Anaheim, Calif. ? Another NCAA Tournament unfolds enticingly as March bends toward April and the true madness of the event, particularly for coaches, is that the winners and the best teams aren’t always wearing the same uniforms.
Put a bunch of teenagers on the floor, let them play for 40 minutes, and enjoy the passion of the event. But don’t think that anything is really decided other than which team pushes on and which team goes back to class.
This is the time of year when Roy Williams brings Kansas University to the tournament and people gather around to ask whether his career will be unfulfilled without a national championship. It happened again Friday as Williams prepared the Jayhawks for tonight’s West Regional final against top-seeded Arizona.
Williams has been at this for 15 years, and he has the best winning percentage of any active coach. Among all-time Division One coaches, only Clair Bee and Adolph Rupp had better records. So the guy probably doesn’t stink.
“I really believe he’s the best coach in our sport, period,” said Sixers coach Larry Brown, who, like Williams, came from the North Carolina basketball program, and who himself coached Danny Manning and Kansas to the national title in 1988.
“I remember people said that coach (Dean) Smith couldn’t win the big one for a long time, and I always laughed. It’s ridiculous,” Brown said. “Same thing with Roy. To win a national championship now, you’ve got to win six sudden-death games, and each one is the biggest of the year. You can’t say a guy isn’t a great coach just because he hasn’t won it all.”
Williams had his chances. Kansas lost in the championship game to Duke in 1991 and made the Final Four two other times.
Another dream he altered along the way was that of coaching North Carolina, which might be even more deeply rooted for Williams than it is for Brown. Coincidentally, the drums are beating in Chapel Hill again. Matt Doherty has alienated his players, some of whom had a meeting with the athletic director Thursday. If Doherty doesn’t survive the crisis, 52-year-old Williams figures to get a call again, with the next call potentially going to Brown.
“They have a coach there right now I care about deeply, and I’m going to leave it at that,” said Williams, for whom Doherty was a Kansas assistant. “People might think I call back there every day and find out what everybody had for breakfast, but I don’t do that. I haven’t talked to anybody there.”

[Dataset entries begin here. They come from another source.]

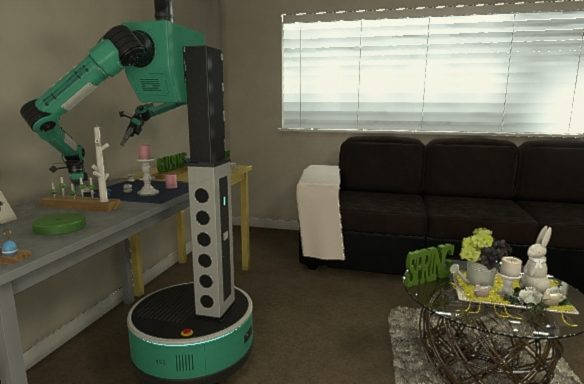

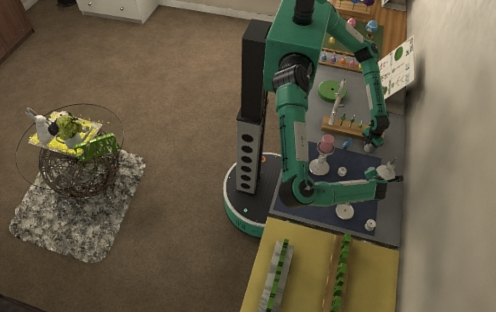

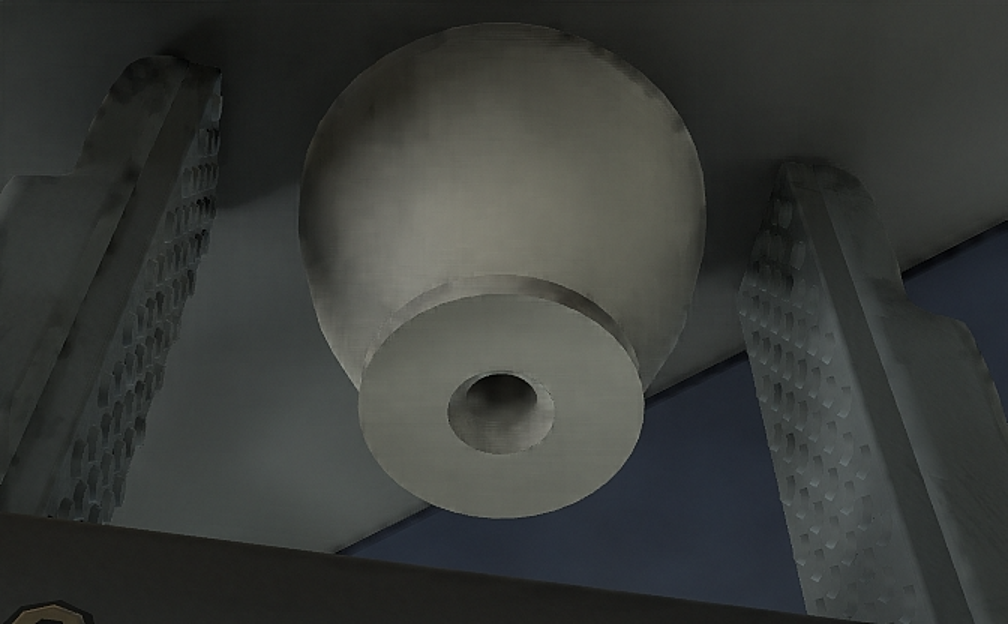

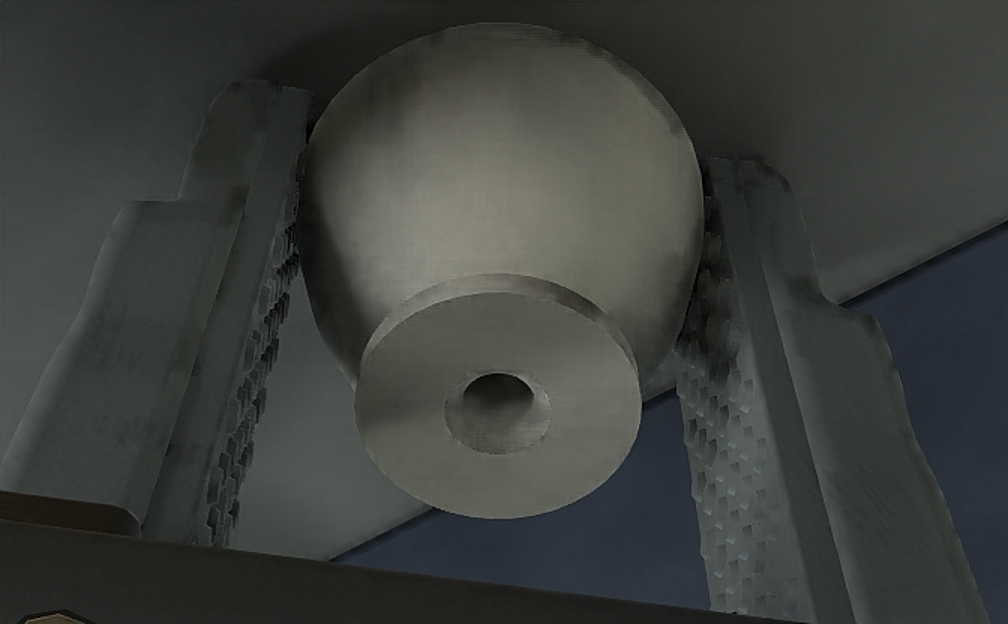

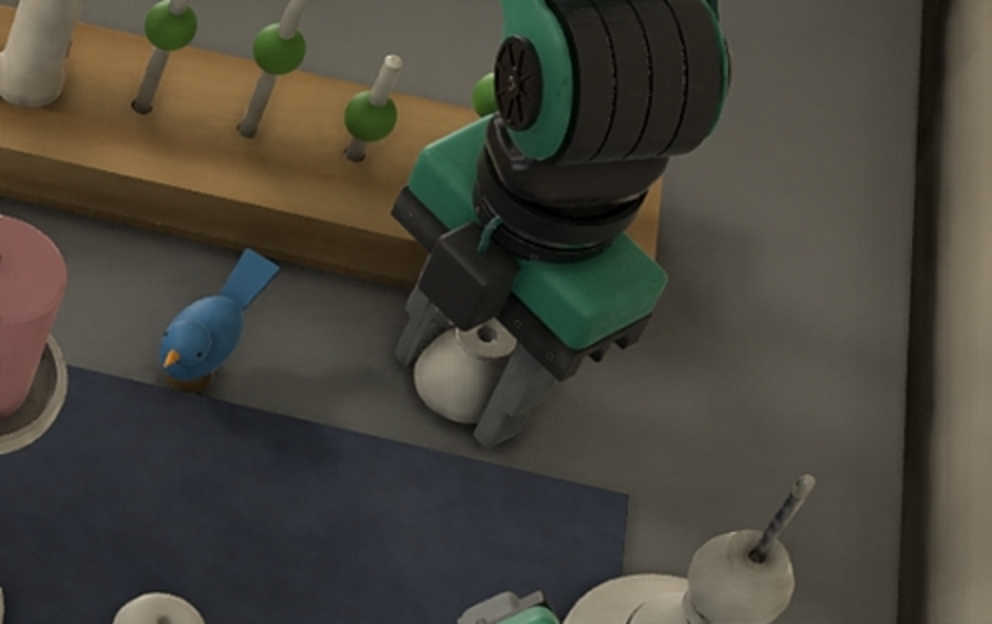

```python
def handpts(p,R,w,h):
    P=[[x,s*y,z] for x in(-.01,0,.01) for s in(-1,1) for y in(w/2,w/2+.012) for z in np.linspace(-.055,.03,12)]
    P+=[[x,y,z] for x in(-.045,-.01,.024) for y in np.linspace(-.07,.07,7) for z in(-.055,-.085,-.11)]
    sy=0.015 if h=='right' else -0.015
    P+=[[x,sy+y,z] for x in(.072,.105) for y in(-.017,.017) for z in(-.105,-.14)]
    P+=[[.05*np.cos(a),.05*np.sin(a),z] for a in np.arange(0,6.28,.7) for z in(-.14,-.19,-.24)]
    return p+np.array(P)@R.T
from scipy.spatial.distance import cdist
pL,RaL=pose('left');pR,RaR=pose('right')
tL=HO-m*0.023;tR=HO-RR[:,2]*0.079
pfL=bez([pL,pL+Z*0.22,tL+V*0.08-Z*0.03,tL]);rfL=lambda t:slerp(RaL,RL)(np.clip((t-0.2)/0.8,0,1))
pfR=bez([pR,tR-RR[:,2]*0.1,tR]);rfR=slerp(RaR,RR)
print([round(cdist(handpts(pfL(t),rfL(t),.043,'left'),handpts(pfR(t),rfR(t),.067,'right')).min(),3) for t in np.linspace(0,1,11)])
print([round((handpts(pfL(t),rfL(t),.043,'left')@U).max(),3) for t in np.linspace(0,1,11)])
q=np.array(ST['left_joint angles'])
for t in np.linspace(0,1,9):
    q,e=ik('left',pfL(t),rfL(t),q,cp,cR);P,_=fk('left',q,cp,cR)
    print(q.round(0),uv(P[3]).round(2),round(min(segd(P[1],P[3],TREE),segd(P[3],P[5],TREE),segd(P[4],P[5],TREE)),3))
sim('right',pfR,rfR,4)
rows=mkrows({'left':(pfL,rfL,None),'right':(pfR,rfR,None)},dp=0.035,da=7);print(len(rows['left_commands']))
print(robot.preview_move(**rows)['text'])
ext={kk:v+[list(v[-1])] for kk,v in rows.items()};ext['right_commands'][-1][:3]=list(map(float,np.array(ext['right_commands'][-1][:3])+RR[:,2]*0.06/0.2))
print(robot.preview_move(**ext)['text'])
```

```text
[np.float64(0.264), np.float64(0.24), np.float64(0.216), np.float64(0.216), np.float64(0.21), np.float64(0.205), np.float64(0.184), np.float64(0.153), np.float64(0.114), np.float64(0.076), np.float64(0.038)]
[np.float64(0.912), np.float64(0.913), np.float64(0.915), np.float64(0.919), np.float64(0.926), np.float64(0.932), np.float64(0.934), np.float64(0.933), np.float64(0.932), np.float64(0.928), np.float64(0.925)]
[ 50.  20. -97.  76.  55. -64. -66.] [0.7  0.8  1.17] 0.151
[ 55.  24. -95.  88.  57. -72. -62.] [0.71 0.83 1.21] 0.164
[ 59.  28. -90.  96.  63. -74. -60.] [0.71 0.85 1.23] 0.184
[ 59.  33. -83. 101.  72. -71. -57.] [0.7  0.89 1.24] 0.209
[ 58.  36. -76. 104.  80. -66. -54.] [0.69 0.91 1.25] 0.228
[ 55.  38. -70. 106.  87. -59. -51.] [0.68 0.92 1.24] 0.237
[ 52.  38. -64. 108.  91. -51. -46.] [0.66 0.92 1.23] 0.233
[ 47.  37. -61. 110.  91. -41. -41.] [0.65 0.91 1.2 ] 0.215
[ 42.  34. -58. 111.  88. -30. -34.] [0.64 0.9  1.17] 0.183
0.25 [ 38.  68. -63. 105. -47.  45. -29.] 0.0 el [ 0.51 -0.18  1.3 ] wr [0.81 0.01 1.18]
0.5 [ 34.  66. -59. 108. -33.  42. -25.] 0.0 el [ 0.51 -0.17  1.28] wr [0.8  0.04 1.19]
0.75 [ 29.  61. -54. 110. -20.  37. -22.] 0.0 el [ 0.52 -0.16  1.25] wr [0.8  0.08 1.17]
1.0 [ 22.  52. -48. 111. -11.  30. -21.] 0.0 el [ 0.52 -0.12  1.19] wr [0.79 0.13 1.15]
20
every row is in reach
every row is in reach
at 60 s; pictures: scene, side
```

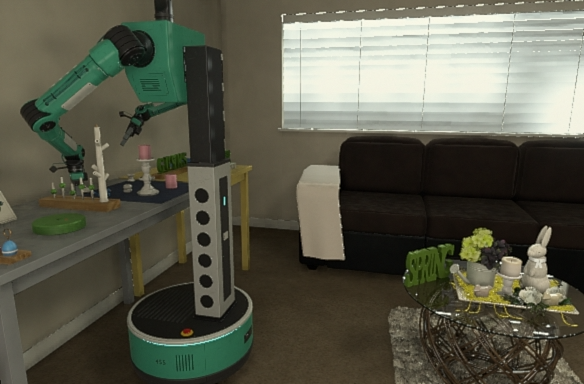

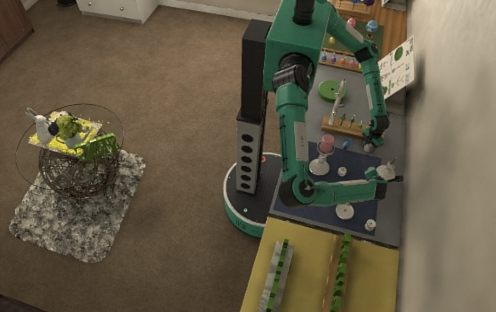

And, anyway, he’s been busy. If the Jayhawks defeat Arizona tonight, he’ll be busier still, chasing an old dream, one that seems always just out of reach — and often a little unfair.
“I saw that the NBA recently went to a best 4-of-7 in the first round of the playoffs, because they wanted to guarantee that the best teams win,” Williams said. “That’s the difference between the NBA game and our game.”
Williams is part of the show for the 14th straight season, which says something in itself. He already has settled one score here by knocking off Duke, getting his first win over longtime tormenter Mike Krzyzewski.
Just for once, the Kansas coach would like to be the last one standing. If it doesn’t happen this time, however — if it doesn’t happen ever, for that matter — that won’t really change anything. To think the measure of a career sways on such a thin rope is true madness.